沿着北京昌平翠屏山的石径往上走,秋天的风裹着松针的清苦,掠过道旁的银杏叶——那叶子黄得像撒了半树金,落在“炎黄陵园”的青石碑上,把四个字浸得软软的。管理员张阿姨抱着一摞寄给逝者的信,裤脚沾着草屑,见人就笑:“这封是三年级小宇写的,给老红军李爷爷报数学考了100分;那封是陈教授的学生寄的,说他的论文登了SCI,要念给老师听。

陵园的第一重“篇章”,藏在入口处的“炎黄始祖纪念区”。
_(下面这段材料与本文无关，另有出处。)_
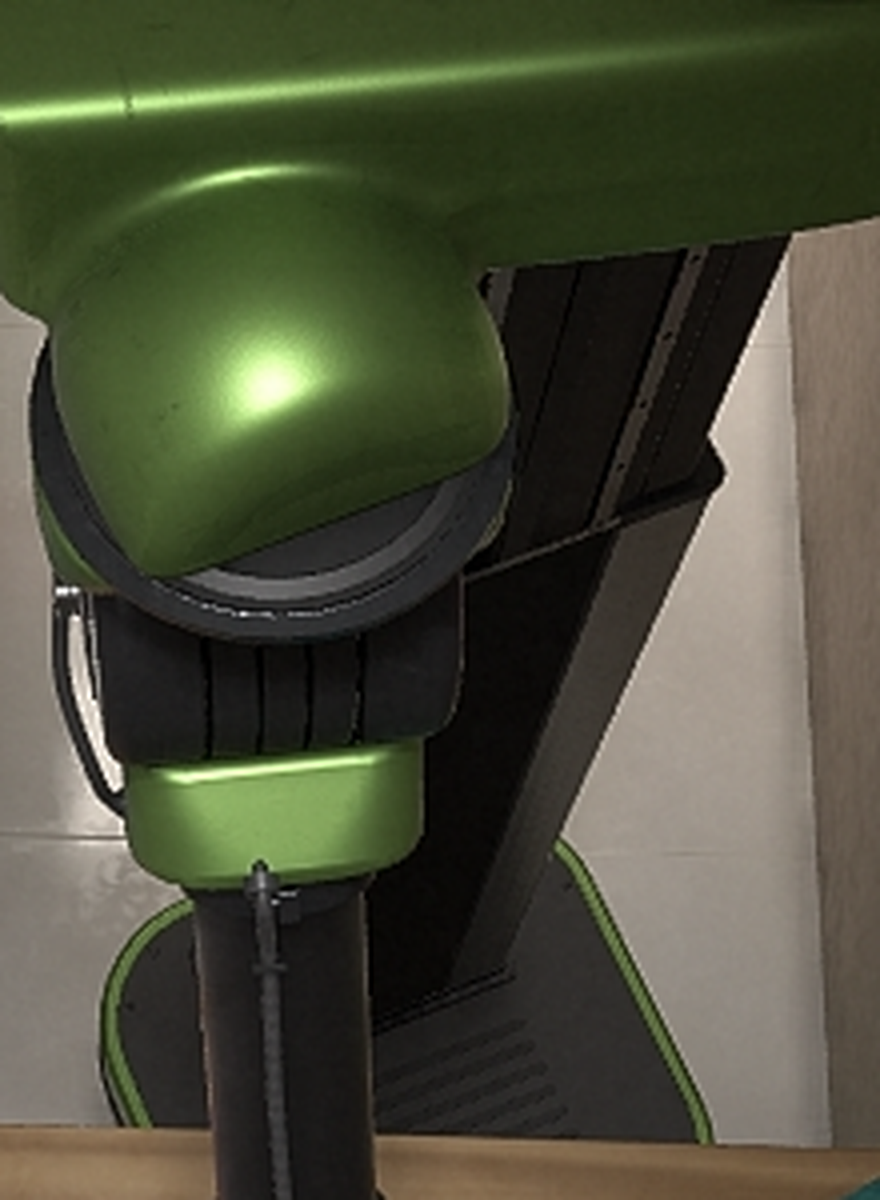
汉白玉的炎黄二帝雕像前,总摆着刚摘的山桃和新蒸的馒头——是附近村里的老人来拜的,说“老祖宗当年教咱们种五谷,现在有了白馒头,得先让他们尝”。雕像背后的纪念墙刻着“血脉同源”四个大字,墙根的石缝里,不知谁插了支野菊花,花茎上系着红绳,像给老祖宗戴了串小鞭炮。这里没有“墓地”的冷感,更像一场“跨千年的团圆”——连风掠过墙的声音,都像老祖宗在说“孩子们,回家了”。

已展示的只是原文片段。